June 17 – Vancouver USA Marathon – Here is your chance to either prove your shins have what it takes to be a marathoner OR to cheer on those who do. Last year more than 3,000 participants from 40 states and six countries were part of the event. Includes a marathon, half-marathon, 5K event and children’s event. No registrations are accepted on the day of the race so get signed up! Lots happening all weekend. Don’t miss the after-party! Produced by Energy Events.
June 22-23 – Gorge Blues and Brews Festival – The 19th annual Festival will be held at the Skamania County Fairgrounds in Stevenson. Hometown brewery Walking Man will be pouring great beer. Headliners include Curtis Salgado, Kevin Selfe and the Tornadoes, and Lisa Mann and her Really Good Band. $15 admission.
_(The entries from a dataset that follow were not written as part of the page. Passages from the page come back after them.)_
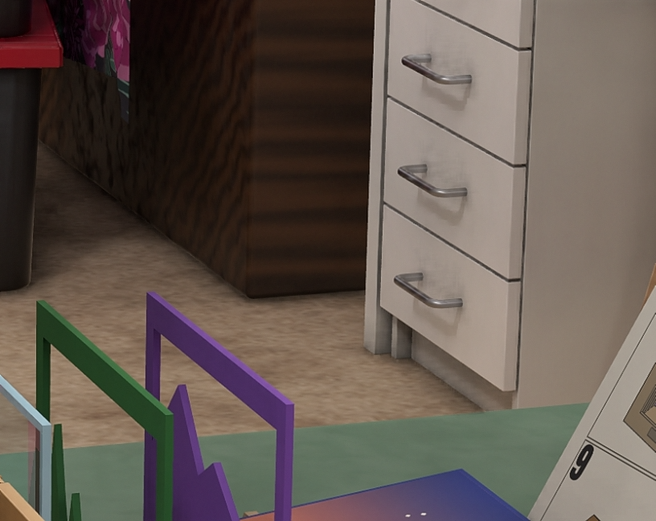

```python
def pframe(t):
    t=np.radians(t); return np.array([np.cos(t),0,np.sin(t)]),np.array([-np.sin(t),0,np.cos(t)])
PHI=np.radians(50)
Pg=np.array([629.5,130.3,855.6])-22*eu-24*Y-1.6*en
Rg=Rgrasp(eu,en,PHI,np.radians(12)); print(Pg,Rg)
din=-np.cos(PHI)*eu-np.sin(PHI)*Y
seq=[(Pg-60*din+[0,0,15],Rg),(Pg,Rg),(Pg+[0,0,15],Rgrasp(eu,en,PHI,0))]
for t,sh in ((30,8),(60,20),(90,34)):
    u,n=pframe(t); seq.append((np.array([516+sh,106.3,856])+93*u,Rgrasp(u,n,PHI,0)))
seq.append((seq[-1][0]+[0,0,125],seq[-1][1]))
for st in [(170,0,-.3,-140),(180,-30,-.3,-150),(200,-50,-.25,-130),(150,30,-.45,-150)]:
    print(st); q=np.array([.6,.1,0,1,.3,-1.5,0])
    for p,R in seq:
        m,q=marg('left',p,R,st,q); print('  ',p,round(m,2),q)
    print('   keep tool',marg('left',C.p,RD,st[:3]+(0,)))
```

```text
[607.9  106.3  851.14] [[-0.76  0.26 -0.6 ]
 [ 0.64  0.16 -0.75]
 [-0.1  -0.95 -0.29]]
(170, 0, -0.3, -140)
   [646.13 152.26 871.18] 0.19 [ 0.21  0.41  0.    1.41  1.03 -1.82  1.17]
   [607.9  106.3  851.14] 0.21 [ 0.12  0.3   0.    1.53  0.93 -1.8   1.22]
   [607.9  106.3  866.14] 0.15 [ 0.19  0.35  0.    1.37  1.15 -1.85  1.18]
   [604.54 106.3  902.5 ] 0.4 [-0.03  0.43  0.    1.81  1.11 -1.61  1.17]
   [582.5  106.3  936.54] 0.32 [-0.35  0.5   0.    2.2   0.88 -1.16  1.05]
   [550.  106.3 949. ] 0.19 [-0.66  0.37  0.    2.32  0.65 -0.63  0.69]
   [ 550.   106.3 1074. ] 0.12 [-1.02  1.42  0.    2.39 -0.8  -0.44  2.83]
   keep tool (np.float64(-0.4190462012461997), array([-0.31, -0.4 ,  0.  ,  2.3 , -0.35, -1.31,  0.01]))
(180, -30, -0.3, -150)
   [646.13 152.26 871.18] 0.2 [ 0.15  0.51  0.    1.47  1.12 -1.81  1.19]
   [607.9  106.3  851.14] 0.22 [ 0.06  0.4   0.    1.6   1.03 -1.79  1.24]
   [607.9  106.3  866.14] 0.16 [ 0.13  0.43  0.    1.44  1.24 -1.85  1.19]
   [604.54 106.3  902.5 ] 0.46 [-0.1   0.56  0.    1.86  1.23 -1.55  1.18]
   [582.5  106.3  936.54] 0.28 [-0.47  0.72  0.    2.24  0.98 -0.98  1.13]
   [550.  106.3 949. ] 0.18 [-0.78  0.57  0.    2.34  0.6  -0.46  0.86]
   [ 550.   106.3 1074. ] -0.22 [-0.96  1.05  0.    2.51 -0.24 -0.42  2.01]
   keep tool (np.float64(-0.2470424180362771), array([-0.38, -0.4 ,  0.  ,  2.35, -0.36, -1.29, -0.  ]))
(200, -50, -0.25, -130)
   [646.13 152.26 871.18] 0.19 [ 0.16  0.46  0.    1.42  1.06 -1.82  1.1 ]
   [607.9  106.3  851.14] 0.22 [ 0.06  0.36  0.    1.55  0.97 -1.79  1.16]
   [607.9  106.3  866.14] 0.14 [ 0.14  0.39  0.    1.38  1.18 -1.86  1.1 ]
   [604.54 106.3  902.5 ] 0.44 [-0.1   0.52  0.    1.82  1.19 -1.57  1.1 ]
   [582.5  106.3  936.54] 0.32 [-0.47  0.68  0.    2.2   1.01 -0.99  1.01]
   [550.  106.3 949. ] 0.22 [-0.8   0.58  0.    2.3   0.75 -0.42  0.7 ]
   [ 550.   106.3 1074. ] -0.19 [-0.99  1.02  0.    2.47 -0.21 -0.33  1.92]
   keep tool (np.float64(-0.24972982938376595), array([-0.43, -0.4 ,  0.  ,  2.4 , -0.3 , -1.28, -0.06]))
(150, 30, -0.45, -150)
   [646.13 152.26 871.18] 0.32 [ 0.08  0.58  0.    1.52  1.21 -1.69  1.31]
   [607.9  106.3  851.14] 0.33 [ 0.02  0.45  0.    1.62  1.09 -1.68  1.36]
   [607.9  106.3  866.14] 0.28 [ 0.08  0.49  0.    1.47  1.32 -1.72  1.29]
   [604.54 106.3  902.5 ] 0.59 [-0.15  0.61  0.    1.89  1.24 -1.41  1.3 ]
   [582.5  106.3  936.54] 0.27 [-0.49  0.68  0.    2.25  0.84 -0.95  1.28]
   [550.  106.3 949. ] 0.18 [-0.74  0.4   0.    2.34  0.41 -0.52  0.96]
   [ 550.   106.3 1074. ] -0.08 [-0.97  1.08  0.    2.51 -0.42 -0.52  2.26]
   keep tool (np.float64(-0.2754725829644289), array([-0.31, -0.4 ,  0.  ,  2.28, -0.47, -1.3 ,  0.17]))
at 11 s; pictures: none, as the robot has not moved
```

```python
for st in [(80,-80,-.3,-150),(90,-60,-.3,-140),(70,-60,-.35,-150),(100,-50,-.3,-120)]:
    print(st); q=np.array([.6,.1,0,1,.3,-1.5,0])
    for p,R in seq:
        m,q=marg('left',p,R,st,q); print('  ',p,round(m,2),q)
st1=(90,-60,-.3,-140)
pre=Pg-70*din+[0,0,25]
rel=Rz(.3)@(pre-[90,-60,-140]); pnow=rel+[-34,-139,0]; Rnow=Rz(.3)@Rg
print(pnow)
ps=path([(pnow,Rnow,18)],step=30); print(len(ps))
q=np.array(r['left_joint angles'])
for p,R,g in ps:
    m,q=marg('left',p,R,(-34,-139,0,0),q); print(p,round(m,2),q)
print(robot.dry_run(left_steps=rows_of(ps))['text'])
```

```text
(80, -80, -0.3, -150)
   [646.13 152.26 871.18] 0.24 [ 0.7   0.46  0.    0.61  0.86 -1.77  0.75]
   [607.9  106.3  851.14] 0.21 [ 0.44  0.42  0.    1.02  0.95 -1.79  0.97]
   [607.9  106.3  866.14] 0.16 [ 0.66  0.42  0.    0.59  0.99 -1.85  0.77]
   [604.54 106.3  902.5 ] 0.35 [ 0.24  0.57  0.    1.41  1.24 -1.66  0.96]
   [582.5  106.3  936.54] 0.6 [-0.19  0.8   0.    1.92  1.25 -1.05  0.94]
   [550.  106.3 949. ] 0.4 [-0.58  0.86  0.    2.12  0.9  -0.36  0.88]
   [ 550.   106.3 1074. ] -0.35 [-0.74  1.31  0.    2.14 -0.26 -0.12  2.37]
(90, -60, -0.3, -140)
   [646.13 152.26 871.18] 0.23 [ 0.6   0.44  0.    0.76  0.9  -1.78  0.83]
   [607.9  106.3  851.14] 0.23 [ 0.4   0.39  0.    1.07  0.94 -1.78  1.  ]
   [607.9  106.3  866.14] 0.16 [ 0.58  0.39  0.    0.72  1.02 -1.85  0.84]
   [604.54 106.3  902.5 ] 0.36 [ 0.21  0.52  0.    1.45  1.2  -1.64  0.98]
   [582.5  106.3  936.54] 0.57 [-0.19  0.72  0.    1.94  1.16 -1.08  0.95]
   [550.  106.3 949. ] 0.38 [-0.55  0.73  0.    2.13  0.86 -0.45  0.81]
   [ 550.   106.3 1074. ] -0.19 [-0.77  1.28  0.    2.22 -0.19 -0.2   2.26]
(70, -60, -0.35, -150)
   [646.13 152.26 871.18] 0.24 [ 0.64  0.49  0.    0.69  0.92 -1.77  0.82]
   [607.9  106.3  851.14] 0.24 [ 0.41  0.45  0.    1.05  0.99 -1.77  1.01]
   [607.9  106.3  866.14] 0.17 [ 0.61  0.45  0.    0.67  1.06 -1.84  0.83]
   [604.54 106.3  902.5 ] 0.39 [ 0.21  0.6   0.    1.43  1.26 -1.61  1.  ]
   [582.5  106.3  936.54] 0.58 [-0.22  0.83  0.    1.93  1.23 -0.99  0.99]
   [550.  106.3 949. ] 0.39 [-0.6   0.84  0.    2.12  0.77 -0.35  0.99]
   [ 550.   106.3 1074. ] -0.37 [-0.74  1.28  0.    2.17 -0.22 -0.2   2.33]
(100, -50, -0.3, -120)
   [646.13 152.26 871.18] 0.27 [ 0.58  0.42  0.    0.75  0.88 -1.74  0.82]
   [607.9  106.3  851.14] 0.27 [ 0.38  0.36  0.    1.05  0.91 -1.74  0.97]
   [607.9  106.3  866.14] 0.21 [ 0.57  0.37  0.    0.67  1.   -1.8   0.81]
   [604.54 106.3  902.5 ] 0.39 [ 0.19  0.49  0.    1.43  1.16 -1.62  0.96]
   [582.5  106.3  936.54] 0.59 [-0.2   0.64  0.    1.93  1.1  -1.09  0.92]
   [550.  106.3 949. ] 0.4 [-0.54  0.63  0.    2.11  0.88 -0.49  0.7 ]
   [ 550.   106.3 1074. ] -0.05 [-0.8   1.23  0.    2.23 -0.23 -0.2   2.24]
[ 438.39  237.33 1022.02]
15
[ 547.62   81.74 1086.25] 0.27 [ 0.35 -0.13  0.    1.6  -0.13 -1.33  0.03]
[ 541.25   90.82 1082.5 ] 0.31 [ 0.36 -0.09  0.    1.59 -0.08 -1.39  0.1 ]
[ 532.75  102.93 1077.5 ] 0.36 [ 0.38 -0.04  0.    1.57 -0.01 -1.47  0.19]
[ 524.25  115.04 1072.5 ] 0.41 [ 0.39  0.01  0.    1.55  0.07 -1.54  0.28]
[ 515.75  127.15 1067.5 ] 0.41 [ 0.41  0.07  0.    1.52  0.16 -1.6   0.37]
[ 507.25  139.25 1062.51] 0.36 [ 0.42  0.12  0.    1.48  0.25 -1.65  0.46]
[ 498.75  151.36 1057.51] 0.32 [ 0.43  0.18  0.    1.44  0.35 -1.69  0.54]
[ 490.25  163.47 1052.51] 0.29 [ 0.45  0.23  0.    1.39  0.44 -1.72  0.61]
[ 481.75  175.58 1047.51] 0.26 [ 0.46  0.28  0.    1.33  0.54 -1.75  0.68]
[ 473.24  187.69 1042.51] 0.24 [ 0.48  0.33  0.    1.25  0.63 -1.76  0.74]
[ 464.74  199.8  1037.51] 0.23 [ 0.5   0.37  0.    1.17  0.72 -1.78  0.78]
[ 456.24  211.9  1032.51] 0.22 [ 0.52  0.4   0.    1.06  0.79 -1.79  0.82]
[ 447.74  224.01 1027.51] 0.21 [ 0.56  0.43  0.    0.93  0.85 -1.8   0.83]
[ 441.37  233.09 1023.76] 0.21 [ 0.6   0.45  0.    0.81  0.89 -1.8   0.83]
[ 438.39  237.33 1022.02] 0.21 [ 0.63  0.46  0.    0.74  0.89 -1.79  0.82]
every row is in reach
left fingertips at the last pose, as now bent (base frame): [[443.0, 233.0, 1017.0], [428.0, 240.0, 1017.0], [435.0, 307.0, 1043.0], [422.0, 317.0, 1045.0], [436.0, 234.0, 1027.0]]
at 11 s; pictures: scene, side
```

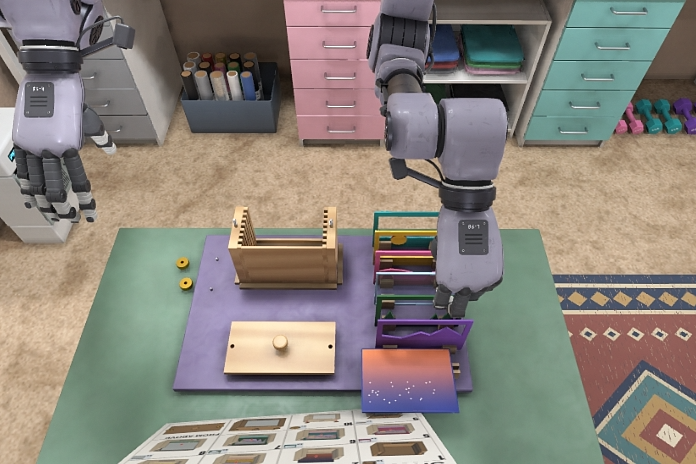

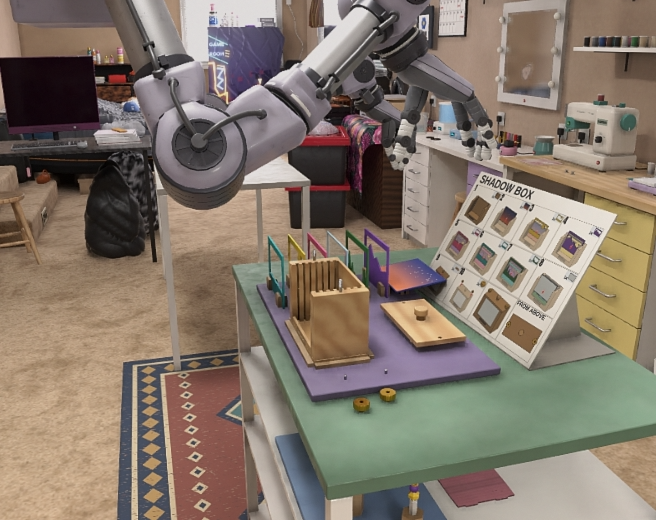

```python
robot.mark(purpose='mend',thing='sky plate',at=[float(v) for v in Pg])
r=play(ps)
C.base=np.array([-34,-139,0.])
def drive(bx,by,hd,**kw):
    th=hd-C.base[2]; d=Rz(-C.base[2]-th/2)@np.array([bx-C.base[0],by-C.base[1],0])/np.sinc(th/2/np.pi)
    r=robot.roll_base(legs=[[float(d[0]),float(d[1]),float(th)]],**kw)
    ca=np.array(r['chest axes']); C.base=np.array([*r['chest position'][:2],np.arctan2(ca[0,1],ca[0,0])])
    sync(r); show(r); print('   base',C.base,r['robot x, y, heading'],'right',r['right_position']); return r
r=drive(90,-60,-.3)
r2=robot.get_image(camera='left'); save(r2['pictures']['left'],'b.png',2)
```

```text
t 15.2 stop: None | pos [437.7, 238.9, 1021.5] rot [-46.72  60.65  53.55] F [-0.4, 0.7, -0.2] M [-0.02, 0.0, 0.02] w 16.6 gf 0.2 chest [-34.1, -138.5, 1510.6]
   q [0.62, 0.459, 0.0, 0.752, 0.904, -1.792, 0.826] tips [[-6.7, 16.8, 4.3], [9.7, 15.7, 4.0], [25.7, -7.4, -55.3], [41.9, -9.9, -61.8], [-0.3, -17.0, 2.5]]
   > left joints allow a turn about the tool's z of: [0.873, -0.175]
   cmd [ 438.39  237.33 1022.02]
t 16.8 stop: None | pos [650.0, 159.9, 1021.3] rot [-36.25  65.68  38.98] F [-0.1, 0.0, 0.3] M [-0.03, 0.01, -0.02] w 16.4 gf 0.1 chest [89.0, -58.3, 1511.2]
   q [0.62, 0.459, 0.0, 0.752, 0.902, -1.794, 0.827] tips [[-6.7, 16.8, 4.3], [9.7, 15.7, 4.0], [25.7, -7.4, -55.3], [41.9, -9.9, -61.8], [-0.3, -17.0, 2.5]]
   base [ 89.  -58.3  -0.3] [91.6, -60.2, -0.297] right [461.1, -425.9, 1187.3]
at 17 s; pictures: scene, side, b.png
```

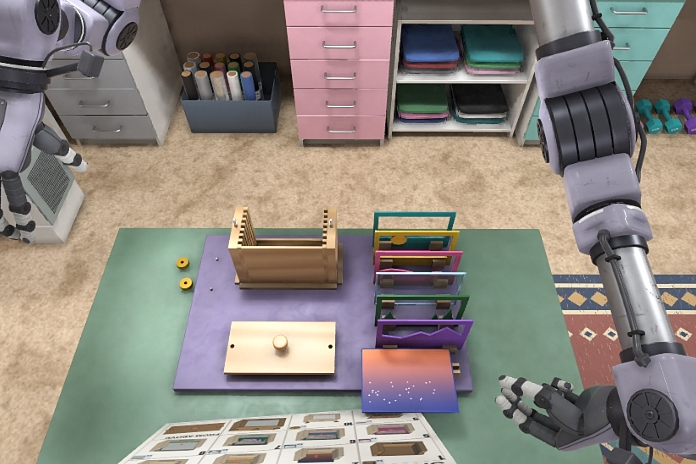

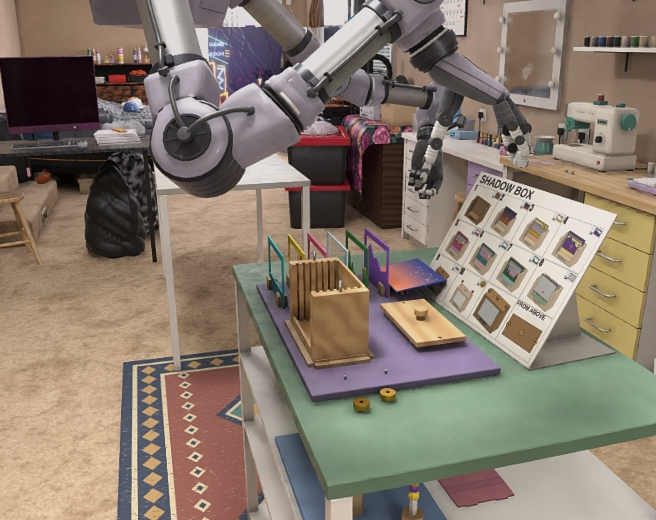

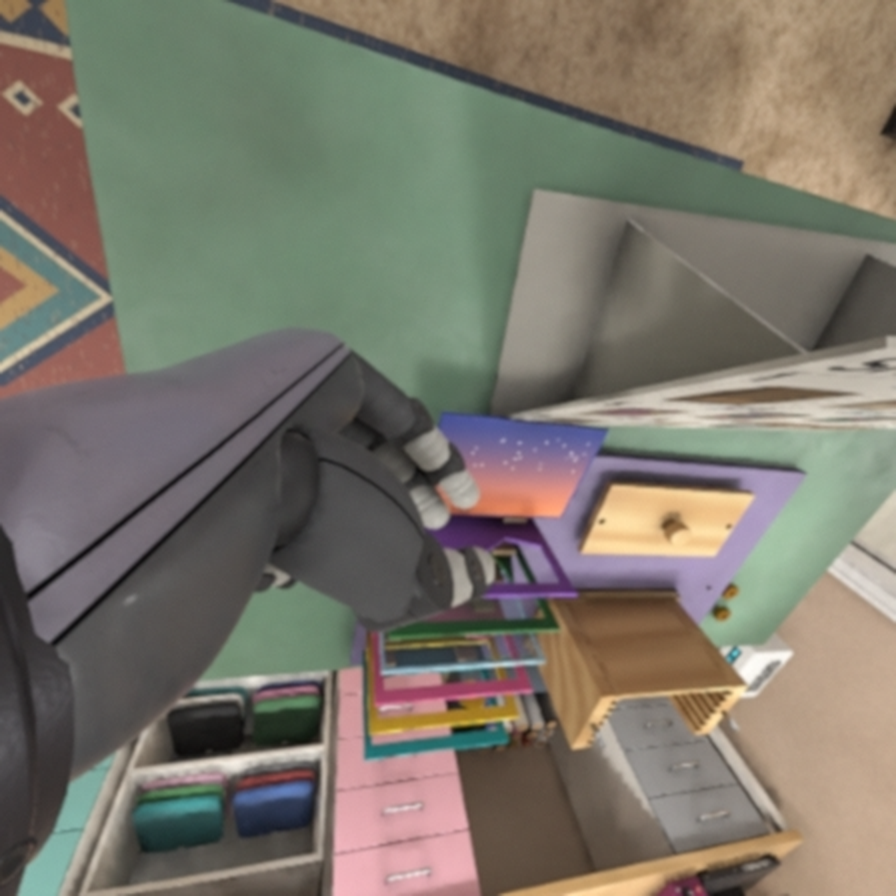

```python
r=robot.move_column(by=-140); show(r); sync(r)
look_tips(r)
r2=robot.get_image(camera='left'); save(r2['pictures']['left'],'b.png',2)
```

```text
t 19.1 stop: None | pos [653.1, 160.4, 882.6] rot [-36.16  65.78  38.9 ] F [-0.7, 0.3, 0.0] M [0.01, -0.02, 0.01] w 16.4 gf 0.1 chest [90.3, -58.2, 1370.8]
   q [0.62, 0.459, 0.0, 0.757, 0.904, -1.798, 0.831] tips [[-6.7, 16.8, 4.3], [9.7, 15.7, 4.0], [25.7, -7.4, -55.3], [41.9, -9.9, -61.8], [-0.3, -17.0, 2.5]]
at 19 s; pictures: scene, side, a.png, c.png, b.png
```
June 22-24 – Winlock Egg Day Festival – Winlock The parade starts at 11 a.m. June 23 with the theme “Home is Where the Egg Is.” The festival will include an Egg Day Run and royalty. Check out this charming 2010 video about the World Largest Egg and Winlock.
June 23 – Junior Symphony of Vancouver – 7:30 p.m. The Junior Symphony will be led by Conductor Collin Heade and will include the music of Handel, Lully, Richard Meyer and others. Vancouver First Church of God, 3300 NE 78th Street. $10. Tickets available at the door.
June 23-24 – Recycled Arts Festival – Vancouver. One of the most creative events of the year happens in Esther Short Park on the last weekend of June. For a preview, take a look at this ZEST blog post from the 2010 Festival.
See you out there in Southwest Washington!